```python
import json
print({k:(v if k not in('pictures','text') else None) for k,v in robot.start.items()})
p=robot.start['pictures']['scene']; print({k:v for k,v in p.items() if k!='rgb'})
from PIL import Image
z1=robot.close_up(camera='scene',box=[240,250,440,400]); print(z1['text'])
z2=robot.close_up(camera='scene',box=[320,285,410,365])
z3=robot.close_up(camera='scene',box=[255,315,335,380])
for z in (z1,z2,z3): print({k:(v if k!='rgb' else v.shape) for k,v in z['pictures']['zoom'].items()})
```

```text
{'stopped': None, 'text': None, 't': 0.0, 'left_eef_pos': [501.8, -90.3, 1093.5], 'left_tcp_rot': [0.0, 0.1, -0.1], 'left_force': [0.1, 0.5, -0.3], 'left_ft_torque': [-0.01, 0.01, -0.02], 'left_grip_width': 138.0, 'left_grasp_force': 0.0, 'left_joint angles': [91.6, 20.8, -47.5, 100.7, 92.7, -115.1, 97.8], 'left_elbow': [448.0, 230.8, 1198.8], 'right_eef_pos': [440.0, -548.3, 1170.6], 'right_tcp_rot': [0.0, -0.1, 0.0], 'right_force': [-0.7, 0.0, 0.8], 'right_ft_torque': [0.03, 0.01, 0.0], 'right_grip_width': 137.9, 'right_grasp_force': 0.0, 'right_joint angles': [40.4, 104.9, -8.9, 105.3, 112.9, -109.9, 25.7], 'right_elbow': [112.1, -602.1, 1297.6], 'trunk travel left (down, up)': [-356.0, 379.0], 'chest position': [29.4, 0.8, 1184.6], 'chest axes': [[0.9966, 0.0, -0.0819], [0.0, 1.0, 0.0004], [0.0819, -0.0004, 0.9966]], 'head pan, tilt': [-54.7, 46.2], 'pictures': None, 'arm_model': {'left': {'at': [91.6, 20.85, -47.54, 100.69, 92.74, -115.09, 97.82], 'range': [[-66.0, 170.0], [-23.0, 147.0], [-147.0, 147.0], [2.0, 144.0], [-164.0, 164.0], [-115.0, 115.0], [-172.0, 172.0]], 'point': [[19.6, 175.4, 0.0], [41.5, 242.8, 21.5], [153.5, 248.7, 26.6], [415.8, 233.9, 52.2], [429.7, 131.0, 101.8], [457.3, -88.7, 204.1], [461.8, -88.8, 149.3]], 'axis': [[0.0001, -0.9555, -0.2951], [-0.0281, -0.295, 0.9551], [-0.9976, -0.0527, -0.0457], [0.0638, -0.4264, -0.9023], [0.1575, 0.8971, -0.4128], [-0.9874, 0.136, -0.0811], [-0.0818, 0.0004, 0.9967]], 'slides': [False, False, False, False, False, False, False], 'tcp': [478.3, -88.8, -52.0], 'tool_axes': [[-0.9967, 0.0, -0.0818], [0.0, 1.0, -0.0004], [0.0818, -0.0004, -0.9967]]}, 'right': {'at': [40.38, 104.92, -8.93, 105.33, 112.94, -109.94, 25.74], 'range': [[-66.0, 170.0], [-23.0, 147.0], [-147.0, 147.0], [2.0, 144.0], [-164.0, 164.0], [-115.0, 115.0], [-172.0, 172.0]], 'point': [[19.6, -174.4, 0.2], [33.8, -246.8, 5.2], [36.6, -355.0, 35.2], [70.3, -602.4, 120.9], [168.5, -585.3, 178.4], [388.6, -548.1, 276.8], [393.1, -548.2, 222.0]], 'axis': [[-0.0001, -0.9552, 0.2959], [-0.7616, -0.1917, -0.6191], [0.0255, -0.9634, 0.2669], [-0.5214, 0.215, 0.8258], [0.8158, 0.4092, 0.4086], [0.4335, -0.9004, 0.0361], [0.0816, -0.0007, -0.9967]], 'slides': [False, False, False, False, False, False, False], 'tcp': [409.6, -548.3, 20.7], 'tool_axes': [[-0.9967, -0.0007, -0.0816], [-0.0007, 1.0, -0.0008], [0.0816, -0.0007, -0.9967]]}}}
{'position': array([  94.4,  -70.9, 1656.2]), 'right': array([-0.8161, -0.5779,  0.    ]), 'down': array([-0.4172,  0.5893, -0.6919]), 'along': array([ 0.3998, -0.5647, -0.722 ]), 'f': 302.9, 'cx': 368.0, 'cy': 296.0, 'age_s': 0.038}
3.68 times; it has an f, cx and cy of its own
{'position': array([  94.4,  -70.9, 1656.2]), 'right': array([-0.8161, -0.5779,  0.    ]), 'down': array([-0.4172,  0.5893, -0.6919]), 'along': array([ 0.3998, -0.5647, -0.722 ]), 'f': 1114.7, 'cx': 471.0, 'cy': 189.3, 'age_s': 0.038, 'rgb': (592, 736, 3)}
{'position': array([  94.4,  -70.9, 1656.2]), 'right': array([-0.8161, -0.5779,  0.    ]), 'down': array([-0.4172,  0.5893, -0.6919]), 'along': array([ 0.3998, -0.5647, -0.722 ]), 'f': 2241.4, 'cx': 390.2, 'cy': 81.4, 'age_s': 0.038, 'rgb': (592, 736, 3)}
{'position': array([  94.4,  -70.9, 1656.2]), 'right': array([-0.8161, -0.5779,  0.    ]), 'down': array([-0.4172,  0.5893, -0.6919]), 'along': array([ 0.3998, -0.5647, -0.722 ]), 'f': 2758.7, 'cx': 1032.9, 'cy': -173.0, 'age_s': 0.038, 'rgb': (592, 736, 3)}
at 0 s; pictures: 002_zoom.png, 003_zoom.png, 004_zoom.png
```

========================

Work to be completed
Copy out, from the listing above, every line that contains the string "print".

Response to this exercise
print({k:(v if k not in('pictures','text') else None) for k,v in robot.start.items()})
p=robot.start['pictures']['scene']; print({k:v for k,v in p.items() if k!='rgb'})
z1=robot.close_up(camera='scene',box=[240,250,440,400]); print(z1['text'])
for z in (z1,z2,z3): print({k:(v if k!='rgb' else v.shape) for k,v in z['pictures']['zoom'].items()})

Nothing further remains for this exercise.